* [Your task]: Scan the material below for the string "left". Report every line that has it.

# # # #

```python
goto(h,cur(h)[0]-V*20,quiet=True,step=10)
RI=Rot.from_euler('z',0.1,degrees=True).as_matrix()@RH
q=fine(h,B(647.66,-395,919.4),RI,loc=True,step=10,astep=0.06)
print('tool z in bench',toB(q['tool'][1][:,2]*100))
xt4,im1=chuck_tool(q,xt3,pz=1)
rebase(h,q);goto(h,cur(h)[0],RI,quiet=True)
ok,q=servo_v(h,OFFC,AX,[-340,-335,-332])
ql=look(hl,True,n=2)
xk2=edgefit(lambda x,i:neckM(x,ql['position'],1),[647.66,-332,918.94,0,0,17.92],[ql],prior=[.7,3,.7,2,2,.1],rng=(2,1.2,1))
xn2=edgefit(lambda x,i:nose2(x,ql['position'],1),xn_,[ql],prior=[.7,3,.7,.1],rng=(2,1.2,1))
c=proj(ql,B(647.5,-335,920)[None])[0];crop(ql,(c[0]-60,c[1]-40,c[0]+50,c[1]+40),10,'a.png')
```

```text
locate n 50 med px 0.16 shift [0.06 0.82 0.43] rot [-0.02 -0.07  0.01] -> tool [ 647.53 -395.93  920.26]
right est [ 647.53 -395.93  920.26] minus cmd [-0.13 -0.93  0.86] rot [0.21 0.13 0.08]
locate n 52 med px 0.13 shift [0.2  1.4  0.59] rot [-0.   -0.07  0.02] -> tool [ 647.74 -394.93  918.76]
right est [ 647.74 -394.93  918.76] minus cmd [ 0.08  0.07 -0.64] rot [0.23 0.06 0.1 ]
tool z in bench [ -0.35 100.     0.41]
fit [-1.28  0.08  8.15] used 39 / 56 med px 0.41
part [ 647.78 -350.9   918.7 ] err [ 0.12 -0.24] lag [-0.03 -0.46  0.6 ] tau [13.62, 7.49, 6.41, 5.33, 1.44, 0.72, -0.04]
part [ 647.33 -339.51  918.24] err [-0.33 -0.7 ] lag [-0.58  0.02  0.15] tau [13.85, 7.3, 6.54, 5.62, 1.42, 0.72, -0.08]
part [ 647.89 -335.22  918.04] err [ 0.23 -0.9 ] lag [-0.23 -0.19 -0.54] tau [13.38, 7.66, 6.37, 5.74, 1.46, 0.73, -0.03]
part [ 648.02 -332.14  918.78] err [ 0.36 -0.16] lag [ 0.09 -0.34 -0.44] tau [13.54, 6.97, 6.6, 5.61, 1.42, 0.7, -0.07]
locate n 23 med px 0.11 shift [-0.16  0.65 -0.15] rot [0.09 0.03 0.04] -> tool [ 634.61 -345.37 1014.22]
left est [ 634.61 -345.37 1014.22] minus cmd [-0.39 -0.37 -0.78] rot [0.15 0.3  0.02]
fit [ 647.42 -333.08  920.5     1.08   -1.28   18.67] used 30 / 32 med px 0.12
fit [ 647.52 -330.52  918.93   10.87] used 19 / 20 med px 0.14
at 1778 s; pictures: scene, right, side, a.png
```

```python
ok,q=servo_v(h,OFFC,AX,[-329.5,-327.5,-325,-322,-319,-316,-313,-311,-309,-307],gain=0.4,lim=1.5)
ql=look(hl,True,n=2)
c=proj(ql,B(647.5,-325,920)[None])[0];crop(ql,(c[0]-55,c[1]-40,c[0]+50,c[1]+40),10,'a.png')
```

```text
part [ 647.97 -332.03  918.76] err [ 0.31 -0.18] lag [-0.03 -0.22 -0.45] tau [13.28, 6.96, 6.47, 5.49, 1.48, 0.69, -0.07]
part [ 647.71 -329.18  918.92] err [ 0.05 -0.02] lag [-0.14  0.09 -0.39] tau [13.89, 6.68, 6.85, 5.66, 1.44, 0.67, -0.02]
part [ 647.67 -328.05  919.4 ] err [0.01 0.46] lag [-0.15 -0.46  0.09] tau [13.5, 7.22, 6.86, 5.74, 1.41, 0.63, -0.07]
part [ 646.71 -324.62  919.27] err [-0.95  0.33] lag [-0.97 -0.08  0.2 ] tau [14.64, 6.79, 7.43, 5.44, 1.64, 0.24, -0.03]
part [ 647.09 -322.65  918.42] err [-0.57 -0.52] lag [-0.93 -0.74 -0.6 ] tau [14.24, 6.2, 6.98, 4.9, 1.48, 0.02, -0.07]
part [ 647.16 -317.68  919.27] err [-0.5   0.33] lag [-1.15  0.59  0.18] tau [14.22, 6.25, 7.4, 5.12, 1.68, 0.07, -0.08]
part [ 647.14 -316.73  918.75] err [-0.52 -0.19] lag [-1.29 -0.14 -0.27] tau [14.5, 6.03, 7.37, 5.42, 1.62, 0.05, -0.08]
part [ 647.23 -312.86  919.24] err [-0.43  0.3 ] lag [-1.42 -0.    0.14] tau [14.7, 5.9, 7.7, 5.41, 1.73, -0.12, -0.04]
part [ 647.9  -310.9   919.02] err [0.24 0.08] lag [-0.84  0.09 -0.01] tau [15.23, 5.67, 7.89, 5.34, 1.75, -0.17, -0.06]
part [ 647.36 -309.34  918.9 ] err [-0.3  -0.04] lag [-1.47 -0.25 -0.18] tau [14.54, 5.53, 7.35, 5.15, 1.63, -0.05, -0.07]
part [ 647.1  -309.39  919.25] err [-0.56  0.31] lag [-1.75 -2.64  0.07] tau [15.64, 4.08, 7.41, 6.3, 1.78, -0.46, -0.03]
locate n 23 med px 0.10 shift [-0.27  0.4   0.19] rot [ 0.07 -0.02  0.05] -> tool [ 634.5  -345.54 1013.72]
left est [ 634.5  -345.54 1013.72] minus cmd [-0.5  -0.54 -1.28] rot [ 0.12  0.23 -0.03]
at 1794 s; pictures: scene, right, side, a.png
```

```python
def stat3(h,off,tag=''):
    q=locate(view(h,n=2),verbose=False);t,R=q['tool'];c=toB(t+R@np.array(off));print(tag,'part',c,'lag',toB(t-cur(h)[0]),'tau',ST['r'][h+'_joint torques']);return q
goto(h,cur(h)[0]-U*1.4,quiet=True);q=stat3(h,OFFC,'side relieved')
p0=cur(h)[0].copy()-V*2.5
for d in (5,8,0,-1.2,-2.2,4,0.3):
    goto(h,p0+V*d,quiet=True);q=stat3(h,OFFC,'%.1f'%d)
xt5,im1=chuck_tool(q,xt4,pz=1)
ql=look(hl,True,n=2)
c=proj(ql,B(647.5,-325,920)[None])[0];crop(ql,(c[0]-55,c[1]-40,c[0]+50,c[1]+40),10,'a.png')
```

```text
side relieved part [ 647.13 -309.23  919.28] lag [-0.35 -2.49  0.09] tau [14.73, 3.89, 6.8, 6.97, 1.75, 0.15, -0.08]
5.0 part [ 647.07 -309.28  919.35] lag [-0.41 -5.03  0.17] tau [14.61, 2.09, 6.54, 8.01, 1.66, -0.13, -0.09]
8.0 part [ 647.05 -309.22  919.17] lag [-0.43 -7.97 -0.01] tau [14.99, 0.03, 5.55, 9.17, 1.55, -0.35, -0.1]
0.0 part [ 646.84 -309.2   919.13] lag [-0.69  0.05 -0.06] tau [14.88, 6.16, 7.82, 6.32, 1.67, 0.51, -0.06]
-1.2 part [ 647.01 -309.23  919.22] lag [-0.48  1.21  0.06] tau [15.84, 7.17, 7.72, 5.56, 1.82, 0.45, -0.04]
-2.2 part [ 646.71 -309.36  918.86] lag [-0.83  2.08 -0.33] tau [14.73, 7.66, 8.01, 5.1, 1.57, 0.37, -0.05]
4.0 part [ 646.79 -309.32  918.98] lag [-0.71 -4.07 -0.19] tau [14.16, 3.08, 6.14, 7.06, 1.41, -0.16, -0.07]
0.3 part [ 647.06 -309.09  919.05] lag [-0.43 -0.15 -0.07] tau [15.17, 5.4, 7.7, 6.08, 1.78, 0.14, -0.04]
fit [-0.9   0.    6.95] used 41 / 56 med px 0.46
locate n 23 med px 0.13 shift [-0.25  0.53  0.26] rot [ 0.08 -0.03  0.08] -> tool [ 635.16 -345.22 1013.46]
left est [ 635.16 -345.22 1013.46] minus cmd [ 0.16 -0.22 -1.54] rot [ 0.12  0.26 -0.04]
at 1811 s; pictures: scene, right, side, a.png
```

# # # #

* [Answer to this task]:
left est [ 634.61 -345.37 1014.22] minus cmd [-0.39 -0.37 -0.78] rot [0.15 0.3  0.02]
left est [ 634.5  -345.54 1013.72] minus cmd [-0.5  -0.54 -1.28] rot [ 0.12  0.23 -0.03]
left est [ 635.16 -345.22 1013.46] minus cmd [ 0.16 -0.22 -1.54] rot [ 0.12  0.26 -0.04]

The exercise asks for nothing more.